I am trying to figure out how they got the solid and translucent stripes in this piece. My best guess is the solid stripes are knitted with two strands of yarn. It's a clever effect, though it isn't very practical for streetwear and the baggy fit's not going to be too flattering. It would make a decent coverup for the beach, though.





This is one of those patterns I end up peering at trying to figure out exactly what's going on. This appears to be a sweater pattern that happens to be worn with a crocheted skirt, not a dress pattern or two-piece pattern as I thought at first glance. But I like it. The colour blocking effect is well-done, the overall effect is crisp and striking, and this is a sweater a woman can wear with jeans or shorts or a skirt all summer long and that will look good on almost every woman.





Quite like this cardigan. It's simple enough to go with a lot of other things, yet pretty enough to be distinctive. The fit does look a little baggy, but that's easily remedied.





Knitter's Magazine put this look on the cover of this issue, and I don't know why as there's nothing special about it at all and they do have much better designs in this issue. Totally basic top that I don't quite know why designers bother to produce anymore, since there are so many identical patterns out there already.





This one just isn't working. The front pieces actually do match up but the design makes them look as though they don't.
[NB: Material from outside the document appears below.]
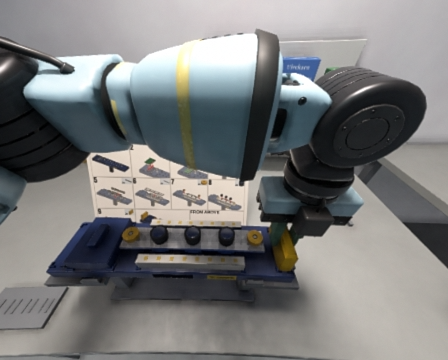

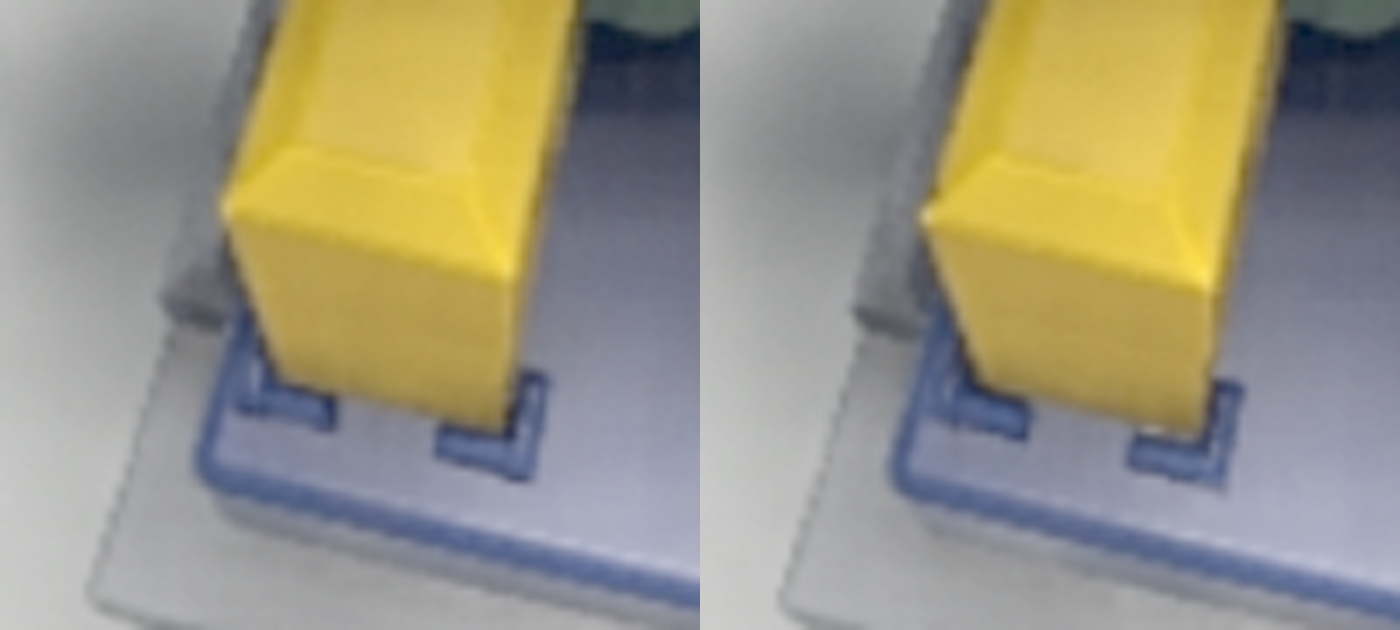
The edgings look rough. The resulting look is just kind of odd, and I don't know what on earth a woman could wear this with but a plain white top and purple or green skirt or pants or maybe jeans. If you want a vest with a shawl collar (the collar does sit so well), I'd recommend making this in one colour or in a beautiful variegated yarn, with different edgings and buttons all the way down the front.





Very nice classic man's cardigan that many men would be happy to wear.





Oh dear. This style of cardigan can be an elegantly relaxed look done right and on a woman it suits, but it's not a good idea to render it in novelty yarns, or even hand-dyed yarns, which just cheapens the look, especially when the yarns chosen don't work together.





This tiered skirt would have been a cute look if the top two tiers weren't done in that very loose gauge. I mean, what did the knitter use to make them, her fingers? They just look like a mistake.





I don't think I know many, if any, men who would like and wear this look. Or any women for that matter. I know menswear is damn boring, but trying too hard to reinvent the wheel is not the answer. There are good points to this design, such as the check stitched front edging, but the stripes and colour blocking is overdone and the purple and orange colourway isn't going to fly with too many men. Simplify the colour blocking, work on the colour scheme and use a more basic button and you might have something that would suit significantly more men.




An entrelac pattern geometric-cut spencer. I can't help finding it kind of fun, but that's probably the fact that I like the yarn used. When I imagine this in a colourway I don't like, I have to admit my review of it is perfectly savage. Hardly any women will look good in this piece, and it won't look right with many outfits other than say, a very simple jersey dress with no horizontal seamlines.





Classic boy's cardigan.





Quite like this child's cardigan. The shape is good, the crocheted edgings make it look polished, and the colours used make it look fresh and playful.





I don't dislike this top, but it does look like it needs a little something. The middy collar and the texture are nice touches, but I'd take the look steps farther, probably by doing the collar in a contrasting colour and adding a belt-like detailing or some edging in the contrast colour to pull the design together.